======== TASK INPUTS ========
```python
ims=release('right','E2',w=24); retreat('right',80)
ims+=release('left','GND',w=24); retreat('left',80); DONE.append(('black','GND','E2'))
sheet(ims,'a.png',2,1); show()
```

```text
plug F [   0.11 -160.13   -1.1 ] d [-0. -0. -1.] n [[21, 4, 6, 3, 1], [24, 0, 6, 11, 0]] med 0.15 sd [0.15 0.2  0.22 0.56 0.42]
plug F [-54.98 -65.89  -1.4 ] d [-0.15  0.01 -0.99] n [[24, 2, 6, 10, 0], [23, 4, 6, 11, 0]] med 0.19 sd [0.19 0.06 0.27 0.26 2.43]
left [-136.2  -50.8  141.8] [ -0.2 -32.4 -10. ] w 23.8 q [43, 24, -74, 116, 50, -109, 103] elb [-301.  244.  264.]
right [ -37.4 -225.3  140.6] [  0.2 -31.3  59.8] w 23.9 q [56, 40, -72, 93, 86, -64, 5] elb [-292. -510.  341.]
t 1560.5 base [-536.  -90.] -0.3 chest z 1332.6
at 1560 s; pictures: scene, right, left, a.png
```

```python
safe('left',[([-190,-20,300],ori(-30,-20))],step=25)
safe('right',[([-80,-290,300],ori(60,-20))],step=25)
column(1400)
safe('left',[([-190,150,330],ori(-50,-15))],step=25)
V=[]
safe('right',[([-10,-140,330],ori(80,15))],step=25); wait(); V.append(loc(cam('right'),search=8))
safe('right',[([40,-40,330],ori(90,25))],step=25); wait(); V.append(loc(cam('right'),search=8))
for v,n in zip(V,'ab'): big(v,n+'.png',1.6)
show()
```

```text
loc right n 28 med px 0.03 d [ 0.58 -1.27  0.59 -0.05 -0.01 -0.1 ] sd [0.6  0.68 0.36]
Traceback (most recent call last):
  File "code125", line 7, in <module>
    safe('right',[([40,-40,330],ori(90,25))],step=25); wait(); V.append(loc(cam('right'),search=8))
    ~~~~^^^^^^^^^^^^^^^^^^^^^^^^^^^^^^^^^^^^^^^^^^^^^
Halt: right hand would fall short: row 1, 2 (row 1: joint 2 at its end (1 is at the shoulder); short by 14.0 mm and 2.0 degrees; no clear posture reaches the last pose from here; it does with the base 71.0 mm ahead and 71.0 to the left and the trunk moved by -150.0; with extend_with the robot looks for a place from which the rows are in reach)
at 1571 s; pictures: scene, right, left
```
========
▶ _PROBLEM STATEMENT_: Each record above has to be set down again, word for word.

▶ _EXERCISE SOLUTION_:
```python
ims=release('right','E2',w=24); retreat('right',80)
ims+=release('left','GND',w=24); retreat('left',80); DONE.append(('black','GND','E2'))
sheet(ims,'a.png',2,1); show()
```

```text
plug F [   0.11 -160.13   -1.1 ] d [-0. -0. -1.] n [[21, 4, 6, 3, 1], [24, 0, 6, 11, 0]] med 0.15 sd [0.15 0.2  0.22 0.56 0.42]
plug F [-54.98 -65.89  -1.4 ] d [-0.15  0.01 -0.99] n [[24, 2, 6, 10, 0], [23, 4, 6, 11, 0]] med 0.19 sd [0.19 0.06 0.27 0.26 2.43]
left [-136.2  -50.8  141.8] [ -0.2 -32.4 -10. ] w 23.8 q [43, 24, -74, 116, 50, -109, 103] elb [-301.  244.  264.]
right [ -37.4 -225.3  140.6] [  0.2 -31.3  59.8] w 23.9 q [56, 40, -72, 93, 86, -64, 5] elb [-292. -510.  341.]
t 1560.5 base [-536.  -90.] -0.3 chest z 1332.6
at 1560 s; pictures: scene, right, left, a.png
```

```python
safe('left',[([-190,-20,300],ori(-30,-20))],step=25)
safe('right',[([-80,-290,300],ori(60,-20))],step=25)
column(1400)
safe('left',[([-190,150,330],ori(-50,-15))],step=25)
V=[]
safe('right',[([-10,-140,330],ori(80,15))],step=25); wait(); V.append(loc(cam('right'),search=8))
safe('right',[([40,-40,330],ori(90,25))],step=25); wait(); V.append(loc(cam('right'),search=8))
for v,n in zip(V,'ab'): big(v,n+'.png',1.6)
show()
```

```text
loc right n 28 med px 0.03 d [ 0.58 -1.27  0.59 -0.05 -0.01 -0.1 ] sd [0.6  0.68 0.36]
Traceback (most recent call last):
  File "code125", line 7, in <module>
    safe('right',[([40,-40,330],ori(90,25))],step=25); wait(); V.append(loc(cam('right'),search=8))
    ~~~~^^^^^^^^^^^^^^^^^^^^^^^^^^^^^^^^^^^^^^^^^^^^^
Halt: right hand would fall short: row 1, 2 (row 1: joint 2 at its end (1 is at the shoulder); short by 14.0 mm and 2.0 degrees; no clear posture reaches the last pose from here; it does with the base 71.0 mm ahead and 71.0 to the left and the trunk moved by -150.0; with extend_with the robot looks for a place from which the rows are in reach)
at 1571 s; pictures: scene, right, left
```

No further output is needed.